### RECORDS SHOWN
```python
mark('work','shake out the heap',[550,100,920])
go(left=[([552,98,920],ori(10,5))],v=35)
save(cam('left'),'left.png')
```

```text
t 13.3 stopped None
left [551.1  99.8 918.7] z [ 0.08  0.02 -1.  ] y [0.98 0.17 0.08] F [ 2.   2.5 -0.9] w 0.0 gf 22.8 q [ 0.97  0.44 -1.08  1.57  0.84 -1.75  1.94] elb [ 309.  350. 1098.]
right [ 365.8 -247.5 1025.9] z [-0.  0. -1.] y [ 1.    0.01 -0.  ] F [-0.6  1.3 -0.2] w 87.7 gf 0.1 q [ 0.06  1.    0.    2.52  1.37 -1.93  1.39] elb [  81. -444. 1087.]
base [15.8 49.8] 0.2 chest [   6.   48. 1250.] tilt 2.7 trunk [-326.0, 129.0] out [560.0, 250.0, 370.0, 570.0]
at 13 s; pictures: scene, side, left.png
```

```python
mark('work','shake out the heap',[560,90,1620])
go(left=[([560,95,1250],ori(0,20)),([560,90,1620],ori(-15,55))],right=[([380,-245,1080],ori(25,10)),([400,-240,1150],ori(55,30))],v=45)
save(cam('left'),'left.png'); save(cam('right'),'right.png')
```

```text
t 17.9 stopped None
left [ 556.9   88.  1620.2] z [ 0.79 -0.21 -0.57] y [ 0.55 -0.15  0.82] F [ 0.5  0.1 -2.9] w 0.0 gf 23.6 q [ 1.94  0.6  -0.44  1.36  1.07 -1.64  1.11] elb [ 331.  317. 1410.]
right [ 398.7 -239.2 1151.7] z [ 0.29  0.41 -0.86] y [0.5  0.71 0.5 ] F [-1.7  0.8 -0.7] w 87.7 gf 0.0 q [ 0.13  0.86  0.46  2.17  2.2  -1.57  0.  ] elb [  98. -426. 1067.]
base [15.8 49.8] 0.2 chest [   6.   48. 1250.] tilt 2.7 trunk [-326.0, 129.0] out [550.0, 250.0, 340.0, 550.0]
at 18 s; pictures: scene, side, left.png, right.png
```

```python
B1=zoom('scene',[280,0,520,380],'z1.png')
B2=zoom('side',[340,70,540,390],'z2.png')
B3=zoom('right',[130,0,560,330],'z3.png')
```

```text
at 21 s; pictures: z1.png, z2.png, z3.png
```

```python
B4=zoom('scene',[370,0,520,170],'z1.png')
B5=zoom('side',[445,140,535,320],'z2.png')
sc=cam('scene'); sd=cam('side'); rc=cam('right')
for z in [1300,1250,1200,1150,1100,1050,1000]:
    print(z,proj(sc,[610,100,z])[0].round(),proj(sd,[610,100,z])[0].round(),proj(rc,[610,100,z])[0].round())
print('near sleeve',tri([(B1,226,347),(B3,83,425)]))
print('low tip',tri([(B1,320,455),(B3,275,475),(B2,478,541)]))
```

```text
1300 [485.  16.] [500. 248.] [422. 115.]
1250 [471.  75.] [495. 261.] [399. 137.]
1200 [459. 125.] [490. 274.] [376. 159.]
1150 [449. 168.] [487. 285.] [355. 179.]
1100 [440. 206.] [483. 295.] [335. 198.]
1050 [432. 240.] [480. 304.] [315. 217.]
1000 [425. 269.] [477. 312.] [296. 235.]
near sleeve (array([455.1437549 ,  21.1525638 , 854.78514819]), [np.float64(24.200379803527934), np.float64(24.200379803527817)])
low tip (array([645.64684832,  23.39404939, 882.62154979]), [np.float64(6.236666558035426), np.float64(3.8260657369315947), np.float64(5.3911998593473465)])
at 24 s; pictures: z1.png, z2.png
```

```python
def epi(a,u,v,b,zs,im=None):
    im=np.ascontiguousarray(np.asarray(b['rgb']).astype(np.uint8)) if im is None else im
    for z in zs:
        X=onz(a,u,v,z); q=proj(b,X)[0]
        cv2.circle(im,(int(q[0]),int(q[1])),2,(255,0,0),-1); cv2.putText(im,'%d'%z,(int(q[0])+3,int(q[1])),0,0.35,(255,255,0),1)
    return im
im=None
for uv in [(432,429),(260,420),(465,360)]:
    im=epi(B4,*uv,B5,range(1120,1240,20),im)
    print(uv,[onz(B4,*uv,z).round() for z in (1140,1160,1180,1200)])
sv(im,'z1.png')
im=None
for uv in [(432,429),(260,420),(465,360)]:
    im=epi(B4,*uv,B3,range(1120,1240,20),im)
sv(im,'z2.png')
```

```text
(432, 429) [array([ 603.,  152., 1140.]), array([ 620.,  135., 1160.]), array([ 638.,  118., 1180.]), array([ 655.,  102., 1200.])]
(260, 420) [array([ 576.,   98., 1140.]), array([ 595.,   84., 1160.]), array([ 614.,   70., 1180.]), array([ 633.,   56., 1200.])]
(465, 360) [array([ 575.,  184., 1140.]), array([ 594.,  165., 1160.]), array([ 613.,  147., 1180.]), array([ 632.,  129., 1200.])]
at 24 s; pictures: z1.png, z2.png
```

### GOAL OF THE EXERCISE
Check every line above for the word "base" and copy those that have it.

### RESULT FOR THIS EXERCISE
base [15.8 49.8] 0.2 chest [   6.   48. 1250.] tilt 2.7 trunk [-326.0, 129.0] out [560.0, 250.0, 370.0, 570.0]
base [15.8 49.8] 0.2 chest [   6.   48. 1250.] tilt 2.7 trunk [-326.0, 129.0] out [550.0, 250.0, 340.0, 550.0]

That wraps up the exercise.